Paul Harvey’s For What It’s Worth
(1991), edited by Paul Harvey, Jr., p. 67. In his trademark telegraphic style, Paul Harvey retells what he describes in this book as a “truth-is-funnier-than-fiction” story sent in by a listener. There are many other baggage-handler versions of this popular legend, varying as to place, description of the pet, and reaction of the owner. In July 1988 the
Willamette (Oregon) Week
free newsweekly reported that former Marine Lt. Col. Oliver North, star of the Iran-Contra hearings, had told the same story during a lecture in Portland, Oregon. Rural and foreign prototypes for the “resurrected pet” theme go back at least to the 1950s, and these stories probably gave rise to “The Hare Dryer” legend quoted above.

“The Poisoned Pussycat at the Party”

 

A
woman had just put the final touch on her preparations for an elegant buffet dinner in her palatial home by adding as the centerpiece to the table a large baked salmon. The doorbell rang as the first guests arrived, and the woman turned away from the table for a moment. Then, hearing the maid answer the ring, she turned and took one more look at the buffet.

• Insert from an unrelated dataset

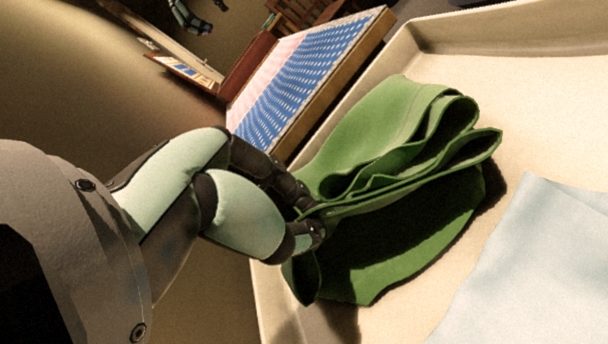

To her horror, she saw that her cat had jumped up on the table and was nibbling at the salmon. She snatched the cat from the table, tossed it out the back door, and hurriedly put a lemon slice and some parsley over the bite marks. Then she composed herself and went out to the entry to greet her guests.

The party was a great success, and everybody complimented her on the meal, the salmon in particular. But later as the house got stuffy, the maid opened the back door to let in some air and was horrified at what she saw. The maid tiptoed in and whispered in her boss’s ear, “Your cat is lying dead out on the back porch!”

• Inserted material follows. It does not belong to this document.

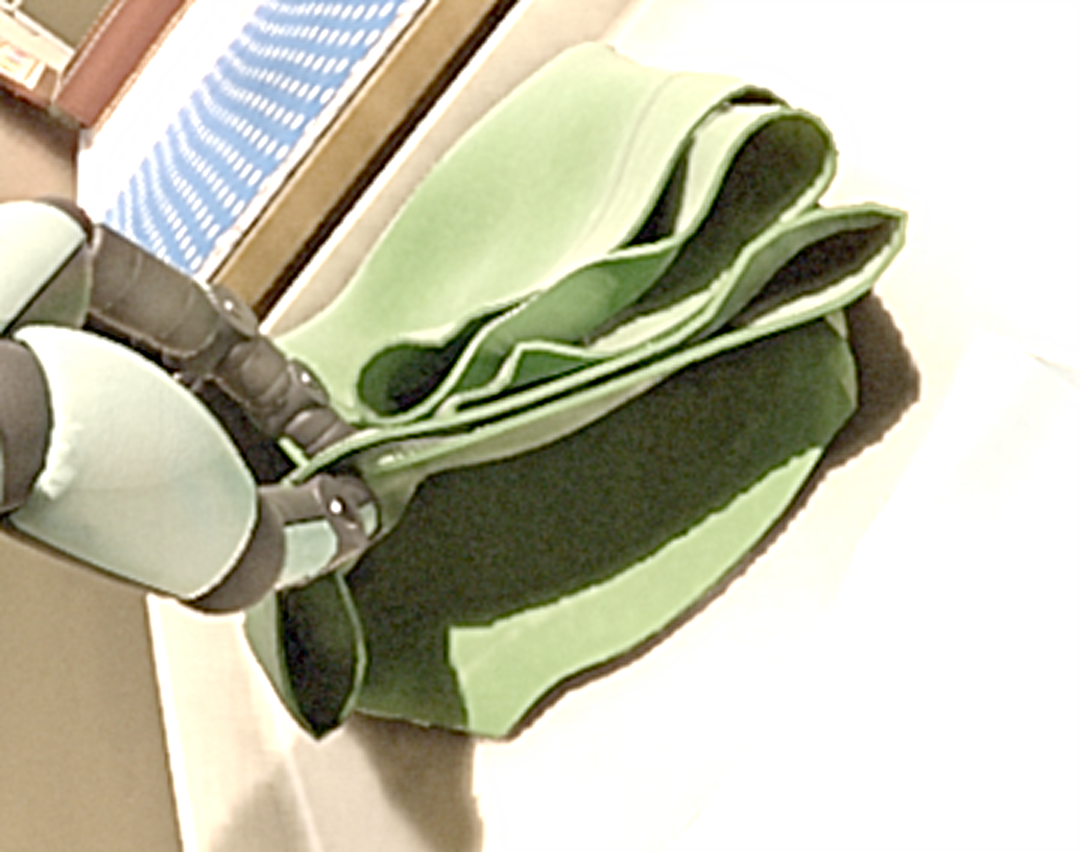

The hostess had no alternative but to admit to all of her guests that the cat had earlier eaten some of the salmon and was now dead, presumably from food poisoning. She even had to telephone a few couples who had departed the party early. The hostess and all of her guests rushed to a hospital to have their stomachs pumped.

The morning after the disastrous dinner party the woman’s neighbor came over to offer her apologies. She explained that during the party last night she had accidentally backed her car over the cat, killing it. “I knew you were having a big dinner, and I just didn’t want to spoil your good time, so I left your cat’s body on the back porch.”

 

 

This story has been a staple of joke books, newspaper columns, and oral tradition for at least 60 years. The main dish at the party is generally seafood—a fish casserole, shrimp salad, salmon mousse, or the like. Even in modern versions mentioning pizza, the suspect topping is anchovies. In Europe the preferred version of the story is that a family picks wild mushrooms and tests some of them on their dog or cat; I heard this one in Romania in 1981. A version in which the mushroom-fed cat seems to be having convulsions was published in a German tabloid in 1981 with its variant conclusion referred to in the headline, “Katze warf Junge—Familie ins Krankenhaus!” (The [pregnant] cat had kittens, but the family went to the hospital!) A transitional American version has the hostess skimming off some scum from atop a can of mushroom soup required in her recipe, then feeding the skimmed scum to her dog. Several stories, plays, and movies have incorporated the poisoned-pet legend, the most recent being the 1989 film
Her Alibi
in which the cat is thought to have died from eating contaminated stew.

“The Bug under the Rug”

 

As told by Alex Thien

 

A
friend of mine says a man and wife enjoyed travel more than anything. With the new welcome to Americans from the Soviet Union, they decided to visit Moscow.

In their room at an old, classic hotel not far from Red Square, she said, “I’m still nervous about all this. Are you sure this room isn’t bugged?”

“There’s no reason why it should be,” he said, “but I’ll look around.”